The conservative Federalist Society, the centerpiece of an ABC News
story questioning Justice Antonin Scalia’s ethics, today compared the
network’s reporting on the story to the infamous Dan Rather and Mary
Mapes episode regarding President Bush’s National Guard records.

ABC News Chief Investigative Correspondent Brian Ross reported Monday for ABC’s “Nightline”

that Scalia was out of town at a Federalist Society legal seminar on
Sept. 29, 2005—the day of Chief Justice John Roberts’ swearing-in
ceremony. The piece contains video footage of Scalia on a tennis court
at the Colorado hotel where he was presenting for a Federalist Society
legal seminar.

Federalist Society Executive Vice President
Leonard Leo on Tuesday released a detailed rebuttal (see below) to the
ABC News segment. He said it grossly distorted Scalia’s involvement in
the two-day Federalist Society conference and exaggerated his time on
the tennis court. Leo also questioned the legality of the video
footage, which he called an invasion of privacy.

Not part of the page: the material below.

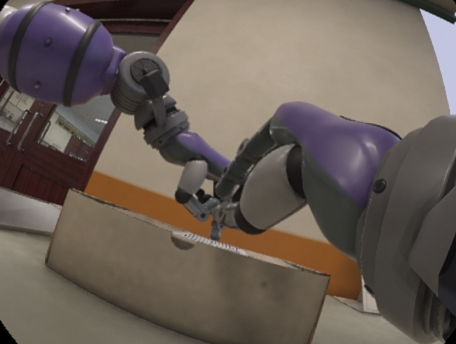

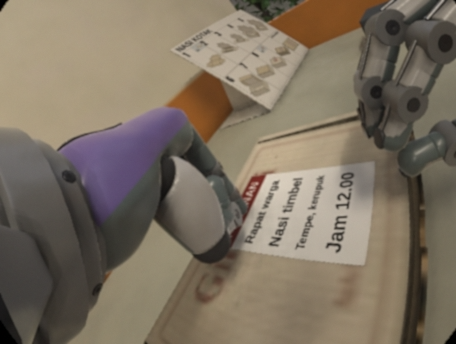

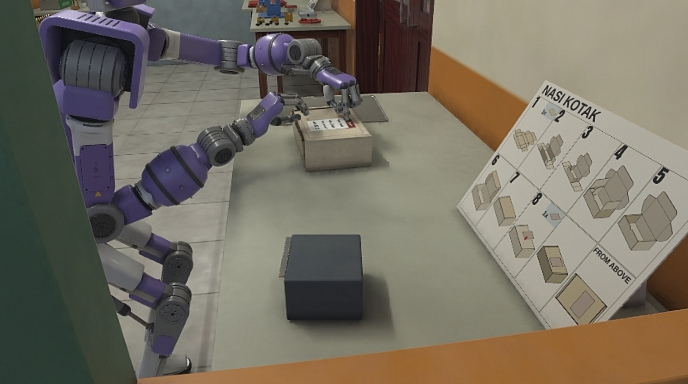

Scalia taught a comprehensive course about the separation of powers
under our Constitution,” Leo said. “Reminiscent of Dan Rather’s and
Mary Mapes’s false National Guard story, ABC Nightline knew in advance
of airing its program that he did not simply ‘attend’ a ‘judicial
education seminar,’ and it grossly misled viewers by suggesting that
the event was a ‘junket’ rather than a serious scholarly program that
required much work and advance preparation.”

Prior to the
story’s airing Leo said he spent time on the phone on multiple
occasions with ABC News Producer Rhonda Schwartz to clarify errors in
the story, including her belief that Scalia was on a tennis excursion.
He said Schwartz and her colleagues showed no interest in correcting
the errors.

But more importantly, Leo said, is the concept ABC
News suggests in the piece: that it is unethical for judges to interact
with lawyers. Leo called it “absolutely absurd” that judges should be
bound by some sort of “gag rule” preventing them from attending
conferences such as those sponsored by the Federalist Society.

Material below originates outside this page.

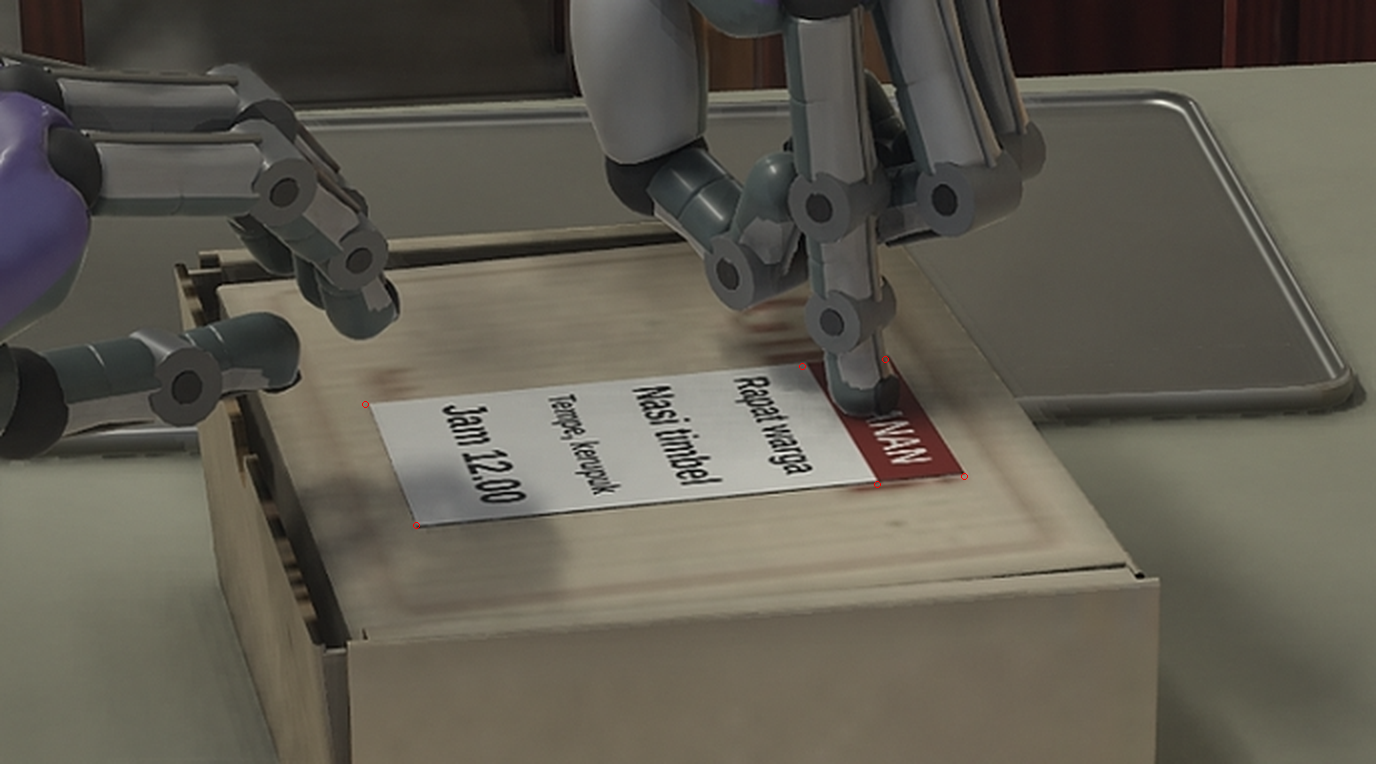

The ABC News segment featured Stephen Gillers, a New York University
law professor, who the network calls “a recognized scholar on legal
ethics.” Gillers attacked Scalia for his involvement in the conference,
calling it “an activity that is itself of dubious ethical propriety.”

as for the tennis game, Leo said ABC News’ emphasis on Scalia’s
play—including video at the beginning of the segment, suggesting he was
in Colorado for recreation, not business—distorts the whole story.

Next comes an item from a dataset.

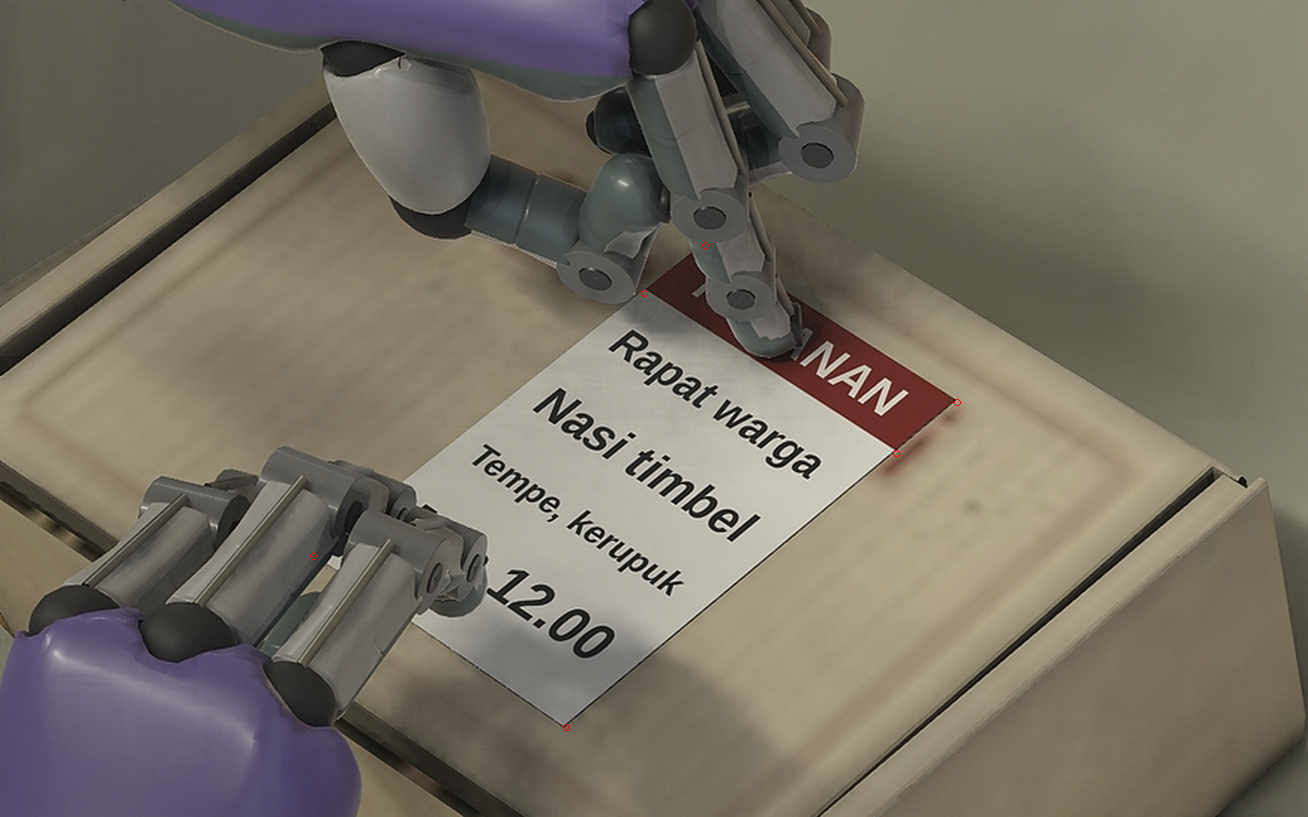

“The event started at 8 a.m. each of the mornings,” Leo said, “and,
despite ABC Nightline’s emphasis on Justice Scalia participating in
tennis at the hotel, he spent less than two hours playing the game over
the course of those two days.”

Leo also said the hotel where
the conference was held had denied ABC News’ request to videotape, but
despite this, the network used undercover cameras in some cases. Leo
called it illegal and an invasion of privacy for the hotel’s guests.

A representative of ABC News was not immediately available to respond to the Federalist Society’s charges.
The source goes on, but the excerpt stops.